まあ、こんな男性が長い間、上から押さえつけてきたのだから、真面な性教育なんてできるわけもない。
残念だが、それに従うしか無かった女性もまた、男を増長させる原因となった。
だから「強制性交等罪」や「強制わいせつ罪」も、加害者側の視点しか無かった。被害者の視点が無かったせいで、泣き寝入りが後を絶たなかったわけで。
今回の改正で、やっと一歩を踏み出したと言えるだろう。
まだまだ至らない点もあるし、解釈ばかりが先行してる面もあるが。
どんな司法判断が下るかは暫し先の話だ。
さあ、寝るぞ。
ベッドに潜り込むと妻もまた潜り込んでくる。
互いに見つめ合い頷くと、しっかり時間を掛けて楽しませてもらった。
恋人同士での意思確認の方法なんてのも、やっぱり同じようにすればいい。
懸念される「同意してたよね」「してないんだけど」なんてのも、きちんと決まりを作っておけばいいだけの話だ。
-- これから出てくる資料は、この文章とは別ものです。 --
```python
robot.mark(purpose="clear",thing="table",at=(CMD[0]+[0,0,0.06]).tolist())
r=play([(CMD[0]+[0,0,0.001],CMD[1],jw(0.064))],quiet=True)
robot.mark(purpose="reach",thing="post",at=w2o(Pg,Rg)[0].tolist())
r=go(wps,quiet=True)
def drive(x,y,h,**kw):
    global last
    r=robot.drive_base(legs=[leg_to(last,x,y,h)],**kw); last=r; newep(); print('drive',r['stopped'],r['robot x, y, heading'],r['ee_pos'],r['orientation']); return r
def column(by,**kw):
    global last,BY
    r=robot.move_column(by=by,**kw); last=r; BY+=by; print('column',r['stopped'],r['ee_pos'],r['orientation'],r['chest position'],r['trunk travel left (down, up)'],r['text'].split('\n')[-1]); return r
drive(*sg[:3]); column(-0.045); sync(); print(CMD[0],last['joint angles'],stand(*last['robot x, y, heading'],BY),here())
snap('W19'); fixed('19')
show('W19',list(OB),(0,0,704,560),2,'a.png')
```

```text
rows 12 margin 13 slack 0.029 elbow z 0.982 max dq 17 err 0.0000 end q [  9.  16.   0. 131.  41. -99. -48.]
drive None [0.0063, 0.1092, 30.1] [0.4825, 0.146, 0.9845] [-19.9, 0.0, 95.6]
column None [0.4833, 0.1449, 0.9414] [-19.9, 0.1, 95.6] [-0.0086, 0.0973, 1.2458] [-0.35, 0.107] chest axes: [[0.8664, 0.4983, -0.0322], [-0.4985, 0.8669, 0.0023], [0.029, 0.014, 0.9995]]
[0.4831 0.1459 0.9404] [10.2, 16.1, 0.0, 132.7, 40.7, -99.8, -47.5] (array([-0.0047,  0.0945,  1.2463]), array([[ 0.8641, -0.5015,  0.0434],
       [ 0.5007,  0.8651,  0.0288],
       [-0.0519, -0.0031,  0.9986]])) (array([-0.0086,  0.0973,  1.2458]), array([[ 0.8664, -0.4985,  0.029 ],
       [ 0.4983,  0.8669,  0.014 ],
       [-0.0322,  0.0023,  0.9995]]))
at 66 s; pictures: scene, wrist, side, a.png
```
そもそも、気に入らないから訴える、程度では犯罪として成立しない。
喧嘩して勢い告訴するのか? したら有罪にできるとか思ってる?
そりゃ無茶だろう。
何のために構成要件があるのかってことだ。立証する必要もあるのだから、腹っ立った勢いだけの訴訟で勝てる見込みは無い。
むしろ訴訟沙汰になれば、被害者とする側も多大な労力を必要とする。
加害者に仕立て上げるのも、相応の準備は必要だろうよ。
「しないよな?」
「え、何を?」
「不同意性交等罪で告訴」
「しなくて済むように決めたでしょ」
結局は、双方のコミュニケーションのあり方の問題だ。
恋人だから、妻だからと適当でいいわけが無い。人であり感情があり、時に機嫌だって損ねるし喧嘩もする。それでも円滑にやるために、常にコミュニケーションは必要だし、相手に対しての気遣いだって必要だ。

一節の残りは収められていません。